Klickt. man den dort veröffentlichten bit.ly Kurzlink bit.ly/kqW36Q, gelangt man auf die Seite des Gewinnspiels, auf der man sich für die Verlosung registrieren kann.

Das Problem heute Nachmittag: Die Felder waren schon alle ausgefüllt – von einer fremden Person.

Um an immer neue Datensätze zu gelangen, musste man lediglich die „Refresh“-Taste betätigen.

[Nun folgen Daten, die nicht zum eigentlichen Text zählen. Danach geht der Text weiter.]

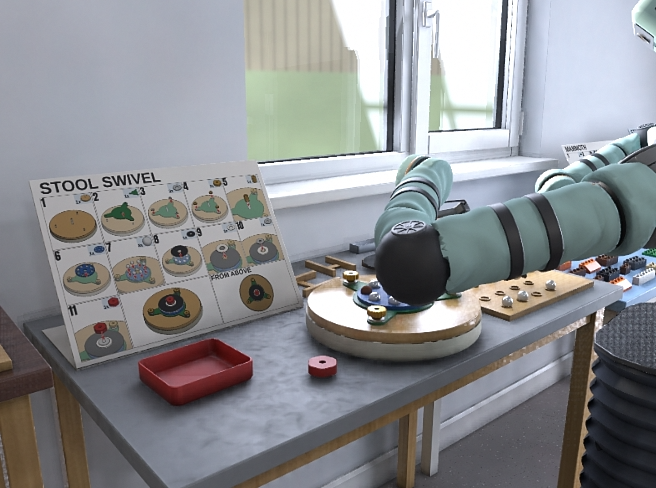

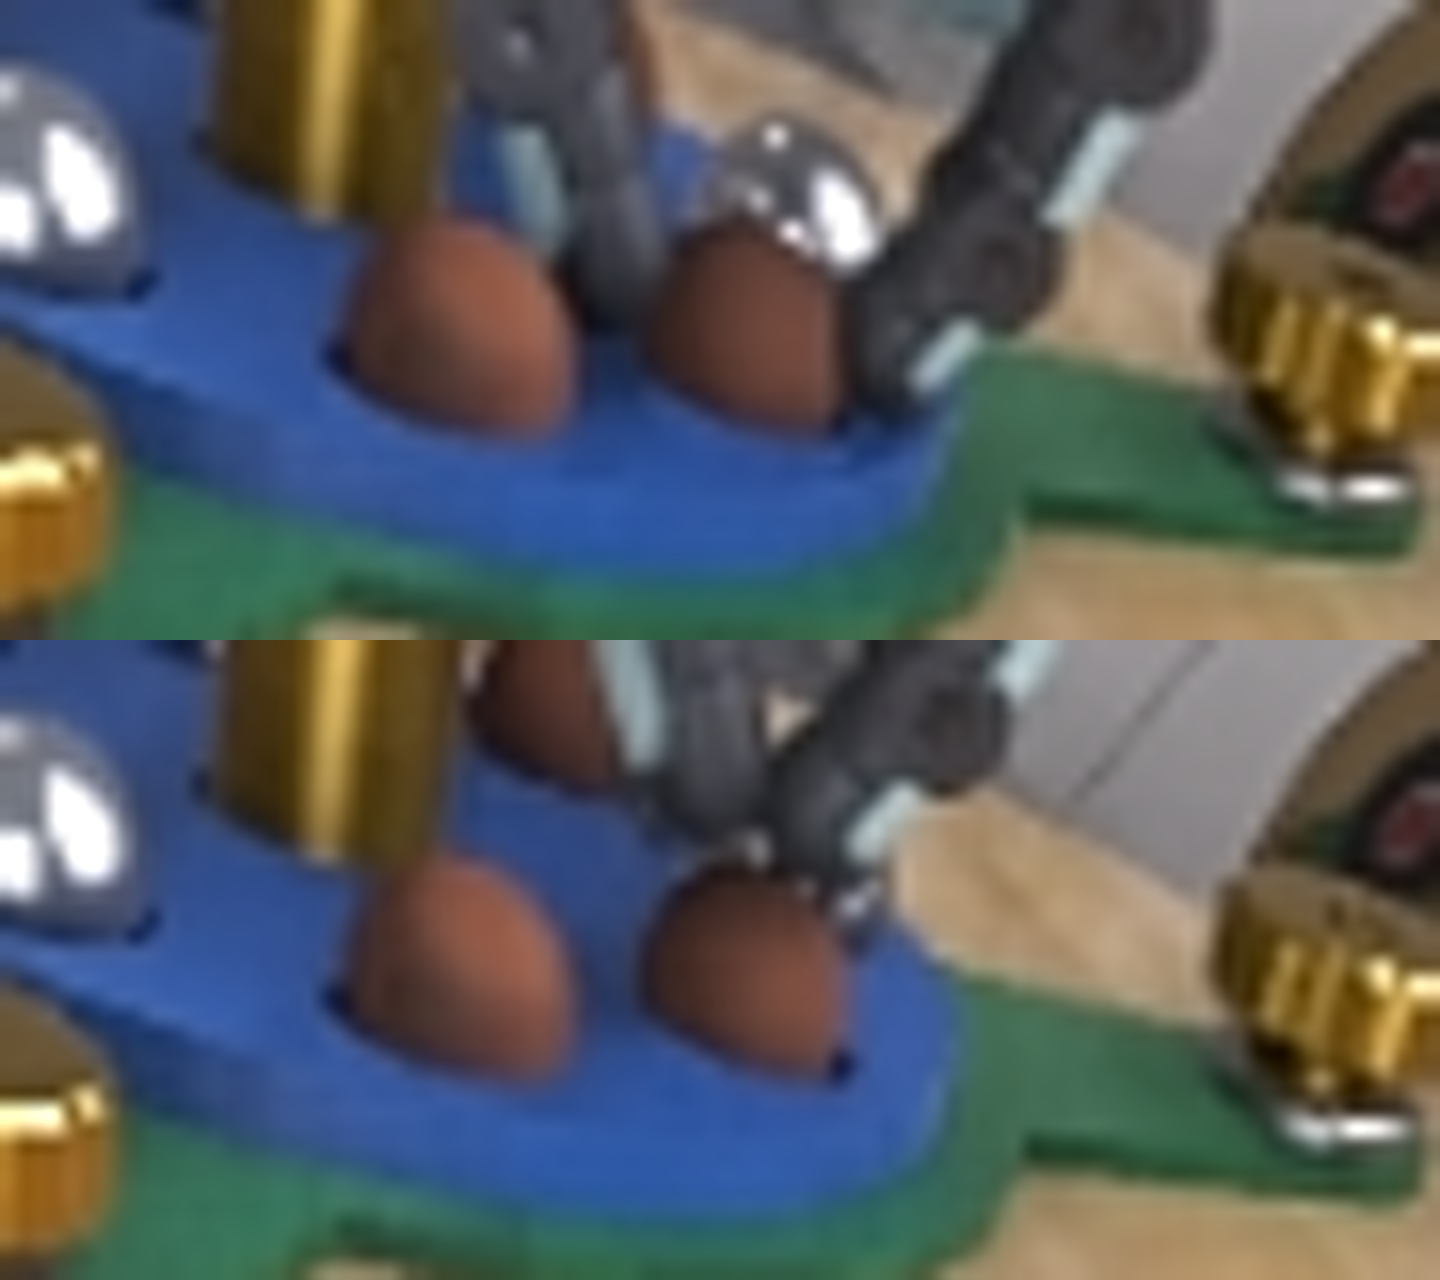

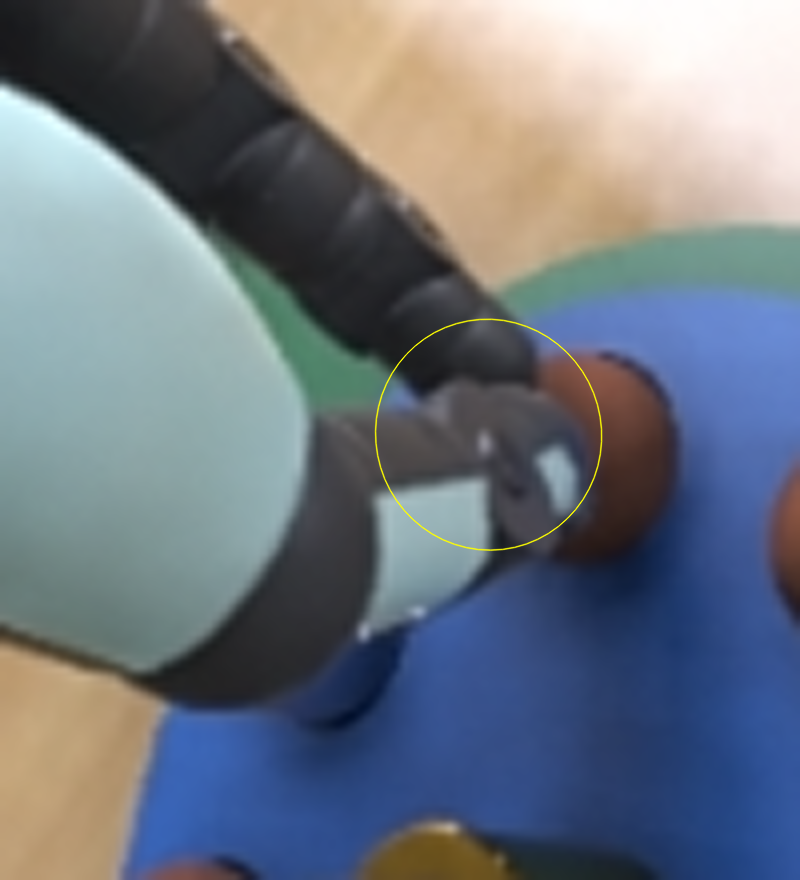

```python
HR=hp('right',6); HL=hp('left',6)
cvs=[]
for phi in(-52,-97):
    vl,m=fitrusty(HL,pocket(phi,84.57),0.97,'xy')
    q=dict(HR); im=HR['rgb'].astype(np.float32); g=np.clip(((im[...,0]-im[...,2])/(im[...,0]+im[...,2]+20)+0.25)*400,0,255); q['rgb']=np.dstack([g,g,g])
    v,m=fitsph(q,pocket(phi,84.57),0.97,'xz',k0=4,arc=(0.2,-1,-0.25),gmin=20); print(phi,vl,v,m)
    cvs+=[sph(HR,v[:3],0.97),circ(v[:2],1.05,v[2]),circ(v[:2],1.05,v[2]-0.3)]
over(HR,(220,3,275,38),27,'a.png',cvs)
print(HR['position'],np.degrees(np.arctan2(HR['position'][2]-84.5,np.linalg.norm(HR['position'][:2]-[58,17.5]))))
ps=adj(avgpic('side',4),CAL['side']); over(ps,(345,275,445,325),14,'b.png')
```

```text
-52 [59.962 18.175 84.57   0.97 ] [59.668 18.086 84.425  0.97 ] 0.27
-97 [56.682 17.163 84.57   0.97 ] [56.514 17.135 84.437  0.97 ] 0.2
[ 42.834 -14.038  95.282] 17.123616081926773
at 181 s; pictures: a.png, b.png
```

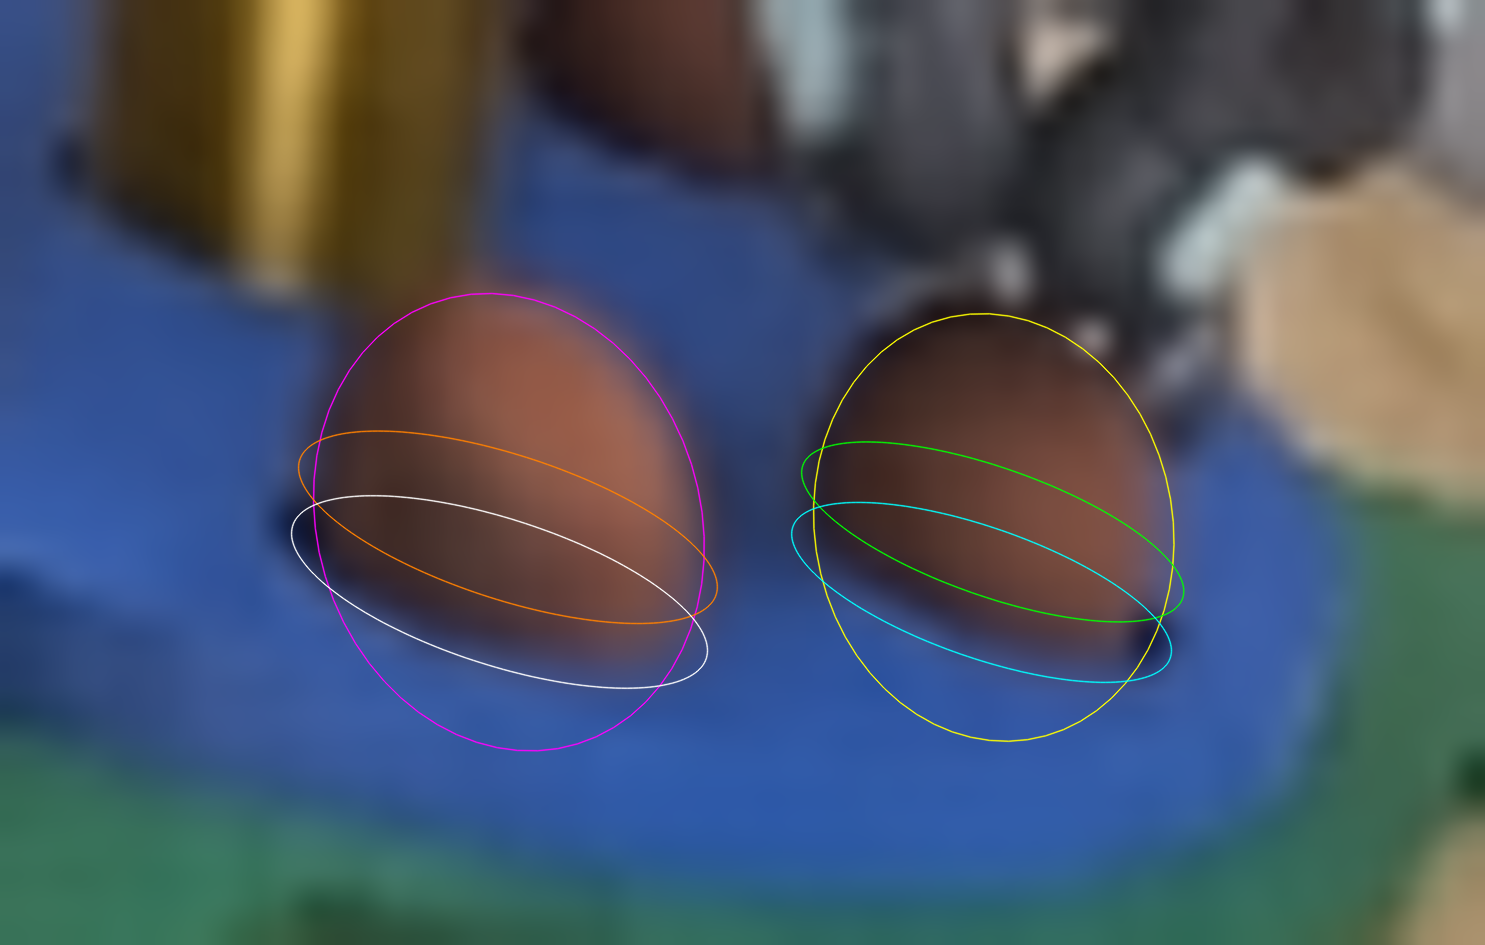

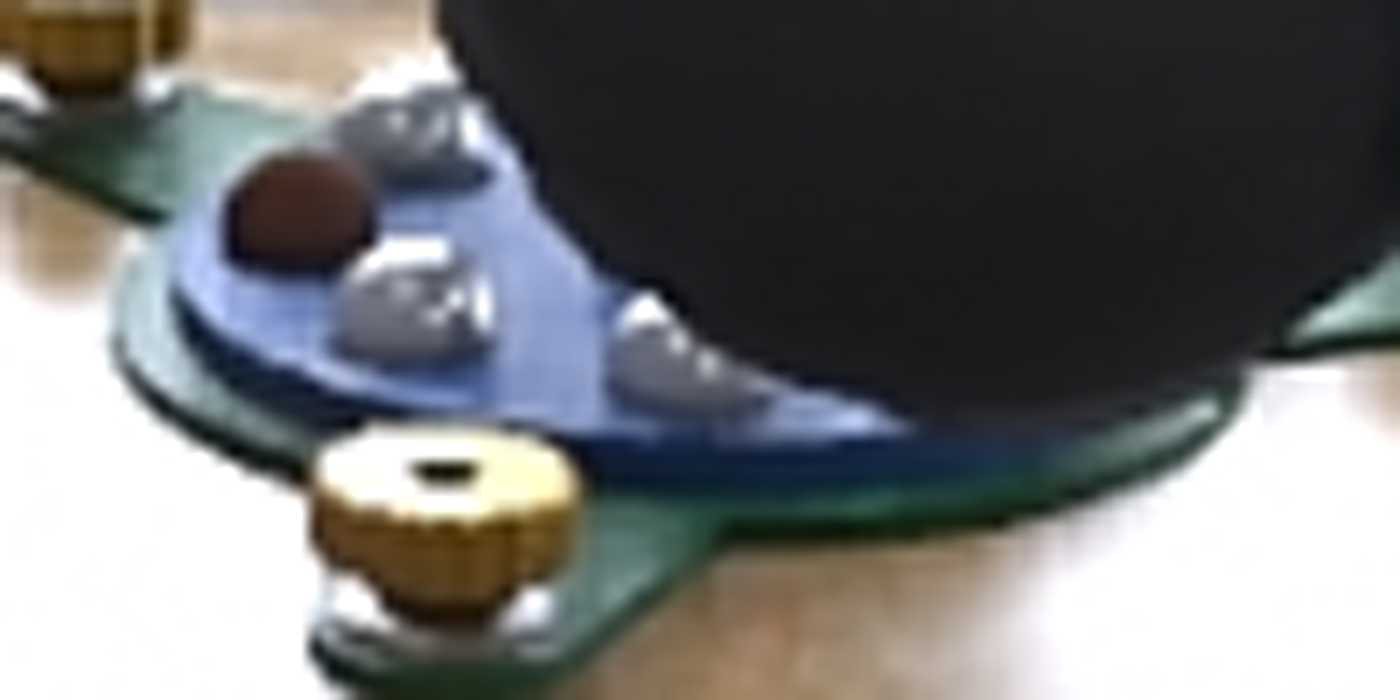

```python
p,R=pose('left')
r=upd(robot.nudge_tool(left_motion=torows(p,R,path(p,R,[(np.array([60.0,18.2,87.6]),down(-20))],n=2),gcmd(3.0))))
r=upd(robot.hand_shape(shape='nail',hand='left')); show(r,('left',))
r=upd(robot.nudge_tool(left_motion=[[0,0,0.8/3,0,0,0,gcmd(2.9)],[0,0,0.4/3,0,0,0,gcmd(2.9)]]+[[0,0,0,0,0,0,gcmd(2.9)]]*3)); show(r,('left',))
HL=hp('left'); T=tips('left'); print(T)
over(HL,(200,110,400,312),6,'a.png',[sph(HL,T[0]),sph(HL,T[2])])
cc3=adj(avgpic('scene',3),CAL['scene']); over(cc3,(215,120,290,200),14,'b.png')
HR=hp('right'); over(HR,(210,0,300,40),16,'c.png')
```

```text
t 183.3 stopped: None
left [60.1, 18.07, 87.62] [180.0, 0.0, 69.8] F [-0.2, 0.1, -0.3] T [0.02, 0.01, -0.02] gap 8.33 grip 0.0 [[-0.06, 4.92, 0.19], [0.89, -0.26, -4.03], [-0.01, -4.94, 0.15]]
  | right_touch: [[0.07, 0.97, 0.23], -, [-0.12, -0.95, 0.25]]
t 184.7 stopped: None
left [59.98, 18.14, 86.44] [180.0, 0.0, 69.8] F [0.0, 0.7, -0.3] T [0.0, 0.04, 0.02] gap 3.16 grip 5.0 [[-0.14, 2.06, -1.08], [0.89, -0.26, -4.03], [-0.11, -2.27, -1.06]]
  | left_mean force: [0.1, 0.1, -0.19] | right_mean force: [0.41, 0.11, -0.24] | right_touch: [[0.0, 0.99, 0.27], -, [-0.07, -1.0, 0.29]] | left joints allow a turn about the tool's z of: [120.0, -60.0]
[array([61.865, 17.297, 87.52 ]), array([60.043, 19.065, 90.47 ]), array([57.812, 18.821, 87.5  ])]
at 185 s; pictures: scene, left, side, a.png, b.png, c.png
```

Damit nicht genug: Am Ende der Registrierung schlägt das O2-Formular vor, weitere Freunde für dieses Gewinnspiel zu ködern. Bei einigen Teilnehmern waren auch diese Felder bereits ausgefüllt – mit den Namen und E-Mailadressen weiterer Kunden.

Auf diesem Weg bin ich im Laufe des Nachmittags an rund 50 Namen und Adressen gelangt, die mir von Betroffenen zugeschickt worden sind.

Ein Gewinnspielteilnehmer, der von seinem „Glück“ noch gar nichts wusste, war Max Mustermann (Name geändert:-). Er war sehr überrascht über meinen Anruf:

Musikvideo: Adobe Flash Player (Version 9 oder höher) wird benötigt um dieses Musikvideo abzuspielen. Die aktuellste Version steht hier zum herunterladen bereit. Außerdem muss JavaScript in Ihrem Browser aktiviert sein.

(Audiofile – zum Abspielen auf den Player drücken)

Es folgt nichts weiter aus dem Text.